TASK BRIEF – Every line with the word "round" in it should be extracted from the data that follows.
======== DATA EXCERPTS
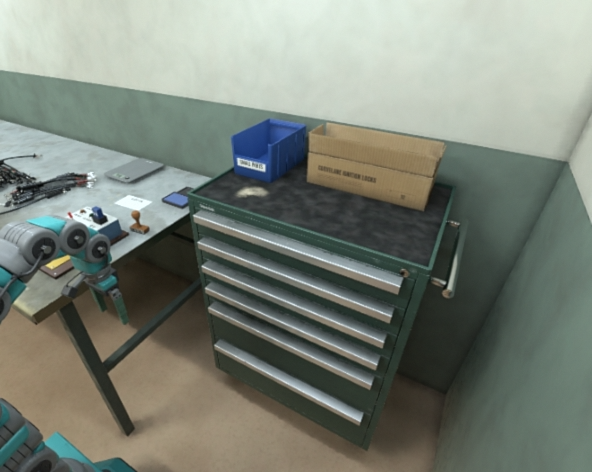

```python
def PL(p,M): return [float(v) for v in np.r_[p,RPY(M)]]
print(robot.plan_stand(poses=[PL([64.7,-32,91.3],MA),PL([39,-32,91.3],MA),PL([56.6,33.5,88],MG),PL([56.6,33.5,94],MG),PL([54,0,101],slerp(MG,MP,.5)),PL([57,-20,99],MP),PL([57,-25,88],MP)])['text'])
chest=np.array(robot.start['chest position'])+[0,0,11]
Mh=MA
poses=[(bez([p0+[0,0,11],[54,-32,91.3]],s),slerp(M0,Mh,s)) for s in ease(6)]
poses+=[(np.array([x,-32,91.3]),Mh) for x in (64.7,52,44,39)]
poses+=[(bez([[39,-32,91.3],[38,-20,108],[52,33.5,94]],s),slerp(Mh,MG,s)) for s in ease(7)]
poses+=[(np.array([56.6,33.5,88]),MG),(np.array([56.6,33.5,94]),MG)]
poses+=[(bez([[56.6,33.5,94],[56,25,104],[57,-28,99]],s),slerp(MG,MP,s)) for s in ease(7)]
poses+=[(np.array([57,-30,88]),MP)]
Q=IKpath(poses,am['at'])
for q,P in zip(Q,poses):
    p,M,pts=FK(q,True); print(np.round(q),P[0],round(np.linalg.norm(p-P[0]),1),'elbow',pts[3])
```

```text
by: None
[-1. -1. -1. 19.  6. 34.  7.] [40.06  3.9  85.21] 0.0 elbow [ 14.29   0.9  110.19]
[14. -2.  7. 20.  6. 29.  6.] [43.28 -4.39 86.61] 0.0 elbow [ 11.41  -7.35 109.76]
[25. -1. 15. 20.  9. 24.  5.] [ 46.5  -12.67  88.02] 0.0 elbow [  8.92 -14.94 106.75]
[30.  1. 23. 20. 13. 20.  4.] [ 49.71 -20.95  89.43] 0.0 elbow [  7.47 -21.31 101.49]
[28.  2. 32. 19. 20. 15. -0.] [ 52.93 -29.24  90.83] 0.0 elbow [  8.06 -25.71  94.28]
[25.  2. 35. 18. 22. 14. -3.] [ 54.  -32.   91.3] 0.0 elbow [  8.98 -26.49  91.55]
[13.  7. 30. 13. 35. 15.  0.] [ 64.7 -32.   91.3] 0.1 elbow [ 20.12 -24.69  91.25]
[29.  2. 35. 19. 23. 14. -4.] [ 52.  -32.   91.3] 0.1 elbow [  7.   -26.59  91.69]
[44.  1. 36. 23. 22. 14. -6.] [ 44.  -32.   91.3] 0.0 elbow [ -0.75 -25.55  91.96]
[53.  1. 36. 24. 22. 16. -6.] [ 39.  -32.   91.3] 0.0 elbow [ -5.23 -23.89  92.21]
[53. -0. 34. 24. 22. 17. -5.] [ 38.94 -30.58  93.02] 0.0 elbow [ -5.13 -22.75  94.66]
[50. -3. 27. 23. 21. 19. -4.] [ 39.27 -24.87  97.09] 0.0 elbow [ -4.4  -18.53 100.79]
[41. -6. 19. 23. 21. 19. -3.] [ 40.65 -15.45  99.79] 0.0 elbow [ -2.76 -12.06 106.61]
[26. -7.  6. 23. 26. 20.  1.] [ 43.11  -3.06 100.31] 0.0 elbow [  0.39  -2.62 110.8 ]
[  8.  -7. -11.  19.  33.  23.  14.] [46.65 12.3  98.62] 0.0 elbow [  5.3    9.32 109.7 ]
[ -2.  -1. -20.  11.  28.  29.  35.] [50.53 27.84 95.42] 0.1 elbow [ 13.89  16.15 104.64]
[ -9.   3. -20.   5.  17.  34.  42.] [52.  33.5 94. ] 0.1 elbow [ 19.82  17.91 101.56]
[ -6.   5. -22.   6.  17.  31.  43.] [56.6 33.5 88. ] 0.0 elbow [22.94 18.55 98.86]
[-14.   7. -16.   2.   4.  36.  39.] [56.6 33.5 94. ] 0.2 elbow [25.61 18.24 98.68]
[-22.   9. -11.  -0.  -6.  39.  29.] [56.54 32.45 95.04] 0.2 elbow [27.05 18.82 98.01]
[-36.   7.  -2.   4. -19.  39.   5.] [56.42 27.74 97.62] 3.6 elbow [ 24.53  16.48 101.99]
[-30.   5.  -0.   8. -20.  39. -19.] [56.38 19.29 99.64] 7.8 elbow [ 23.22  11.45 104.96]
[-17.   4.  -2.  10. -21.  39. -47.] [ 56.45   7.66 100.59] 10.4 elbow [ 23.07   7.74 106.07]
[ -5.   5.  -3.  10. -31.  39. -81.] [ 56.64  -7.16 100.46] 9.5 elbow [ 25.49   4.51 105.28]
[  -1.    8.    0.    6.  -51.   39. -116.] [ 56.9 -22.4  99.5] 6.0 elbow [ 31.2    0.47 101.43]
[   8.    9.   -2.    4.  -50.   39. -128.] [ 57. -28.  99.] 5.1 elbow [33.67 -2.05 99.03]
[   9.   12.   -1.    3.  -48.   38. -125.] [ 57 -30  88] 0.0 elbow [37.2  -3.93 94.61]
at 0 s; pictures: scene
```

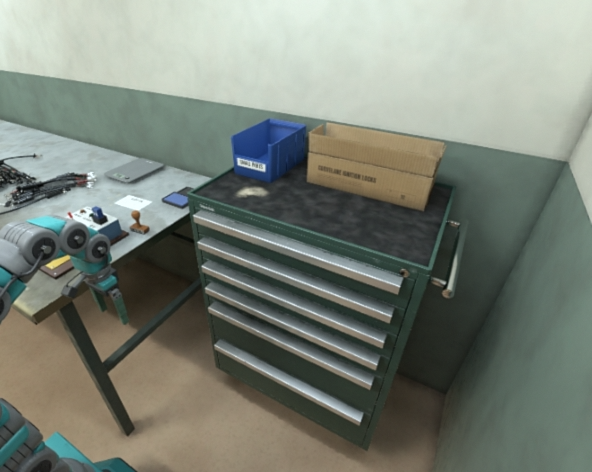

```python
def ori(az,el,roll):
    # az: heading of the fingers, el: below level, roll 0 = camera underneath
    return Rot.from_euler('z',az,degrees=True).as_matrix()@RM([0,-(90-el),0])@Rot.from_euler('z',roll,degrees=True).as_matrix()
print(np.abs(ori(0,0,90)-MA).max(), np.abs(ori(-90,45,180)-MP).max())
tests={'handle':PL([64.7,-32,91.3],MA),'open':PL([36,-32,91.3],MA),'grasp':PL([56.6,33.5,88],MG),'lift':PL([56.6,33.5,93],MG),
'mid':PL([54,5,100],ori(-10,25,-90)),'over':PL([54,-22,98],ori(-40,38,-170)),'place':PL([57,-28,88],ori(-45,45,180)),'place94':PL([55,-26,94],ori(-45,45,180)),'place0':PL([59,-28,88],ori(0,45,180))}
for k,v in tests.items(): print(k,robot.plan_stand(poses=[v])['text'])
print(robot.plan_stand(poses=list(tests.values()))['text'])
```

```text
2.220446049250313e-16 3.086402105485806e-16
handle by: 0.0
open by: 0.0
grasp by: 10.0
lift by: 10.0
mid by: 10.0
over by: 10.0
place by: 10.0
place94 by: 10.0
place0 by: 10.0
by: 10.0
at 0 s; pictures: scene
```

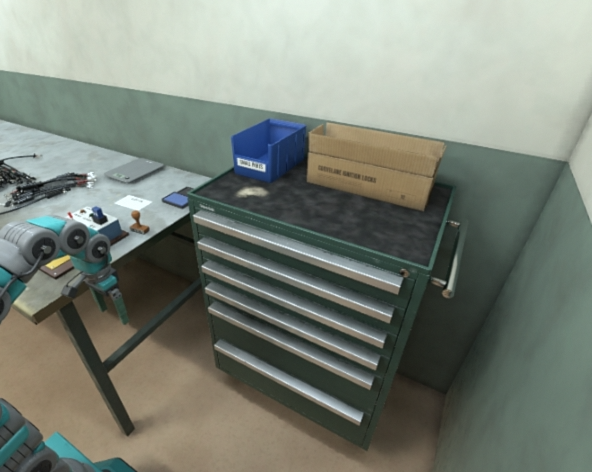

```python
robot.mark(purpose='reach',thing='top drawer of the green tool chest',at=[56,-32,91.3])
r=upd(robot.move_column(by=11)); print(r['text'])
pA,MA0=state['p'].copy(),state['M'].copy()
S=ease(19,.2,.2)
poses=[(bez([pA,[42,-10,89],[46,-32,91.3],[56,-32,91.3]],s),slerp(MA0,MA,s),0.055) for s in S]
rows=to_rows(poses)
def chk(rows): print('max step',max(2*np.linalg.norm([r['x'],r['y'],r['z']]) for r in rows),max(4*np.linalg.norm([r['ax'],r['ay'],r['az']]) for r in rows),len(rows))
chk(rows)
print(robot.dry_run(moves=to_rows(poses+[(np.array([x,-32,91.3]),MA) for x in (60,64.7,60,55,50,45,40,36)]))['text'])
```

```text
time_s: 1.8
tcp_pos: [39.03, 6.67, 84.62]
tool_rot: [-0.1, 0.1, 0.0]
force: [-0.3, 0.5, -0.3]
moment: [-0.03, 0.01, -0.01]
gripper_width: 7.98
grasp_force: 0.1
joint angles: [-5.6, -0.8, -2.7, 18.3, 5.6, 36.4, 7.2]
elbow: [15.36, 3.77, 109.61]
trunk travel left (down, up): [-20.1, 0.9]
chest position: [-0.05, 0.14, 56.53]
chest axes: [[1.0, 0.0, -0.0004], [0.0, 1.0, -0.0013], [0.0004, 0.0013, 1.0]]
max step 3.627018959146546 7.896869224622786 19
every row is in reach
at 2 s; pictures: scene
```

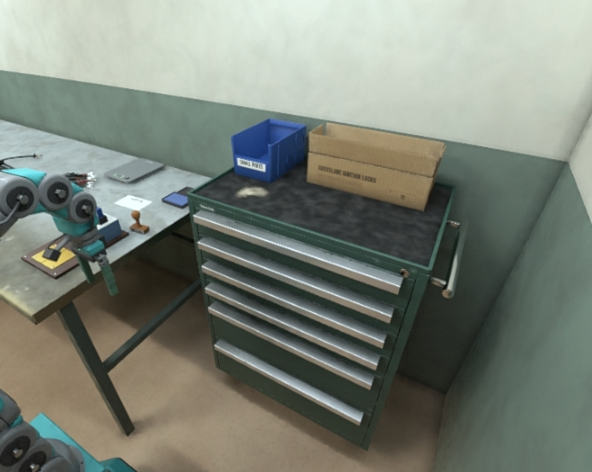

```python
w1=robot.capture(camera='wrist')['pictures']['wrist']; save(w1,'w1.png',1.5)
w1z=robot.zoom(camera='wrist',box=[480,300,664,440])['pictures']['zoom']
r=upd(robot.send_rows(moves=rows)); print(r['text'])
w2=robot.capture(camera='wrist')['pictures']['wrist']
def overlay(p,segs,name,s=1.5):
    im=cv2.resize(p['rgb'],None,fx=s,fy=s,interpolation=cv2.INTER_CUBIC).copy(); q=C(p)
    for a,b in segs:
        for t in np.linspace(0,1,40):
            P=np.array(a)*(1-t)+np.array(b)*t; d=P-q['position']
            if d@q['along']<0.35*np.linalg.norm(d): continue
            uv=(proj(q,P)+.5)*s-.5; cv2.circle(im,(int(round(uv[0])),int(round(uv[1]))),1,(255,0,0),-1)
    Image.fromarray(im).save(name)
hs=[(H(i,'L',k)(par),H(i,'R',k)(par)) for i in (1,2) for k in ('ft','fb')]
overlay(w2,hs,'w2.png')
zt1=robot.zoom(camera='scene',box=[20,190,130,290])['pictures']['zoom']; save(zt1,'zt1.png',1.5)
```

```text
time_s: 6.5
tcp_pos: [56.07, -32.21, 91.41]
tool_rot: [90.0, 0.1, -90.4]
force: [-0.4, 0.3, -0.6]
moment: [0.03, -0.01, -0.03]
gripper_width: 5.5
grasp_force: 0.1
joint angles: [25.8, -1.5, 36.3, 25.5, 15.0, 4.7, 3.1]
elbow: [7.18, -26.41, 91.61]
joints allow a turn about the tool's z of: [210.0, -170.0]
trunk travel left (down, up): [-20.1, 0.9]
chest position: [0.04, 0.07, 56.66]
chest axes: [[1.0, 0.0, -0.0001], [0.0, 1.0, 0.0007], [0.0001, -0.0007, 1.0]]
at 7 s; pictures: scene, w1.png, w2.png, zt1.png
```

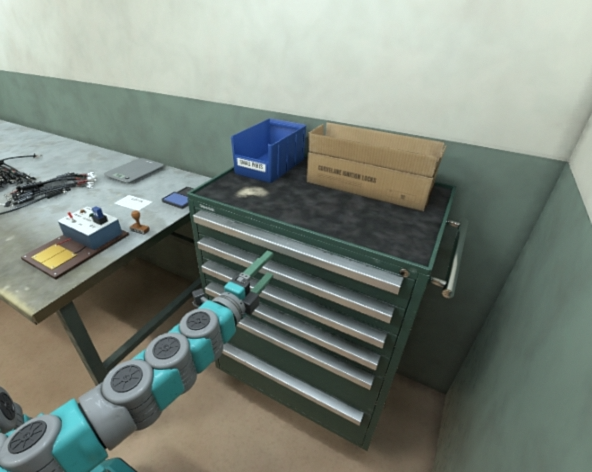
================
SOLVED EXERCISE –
    p,M,pts=FK(q,True); print(np.round(q),P[0],round(np.linalg.norm(p-P[0]),1),'elbow',pts[3])
            uv=(proj(q,P)+.5)*s-.5; cv2.circle(im,(int(round(uv[0])),int(round(uv[1]))),1,(255,0,0),-1)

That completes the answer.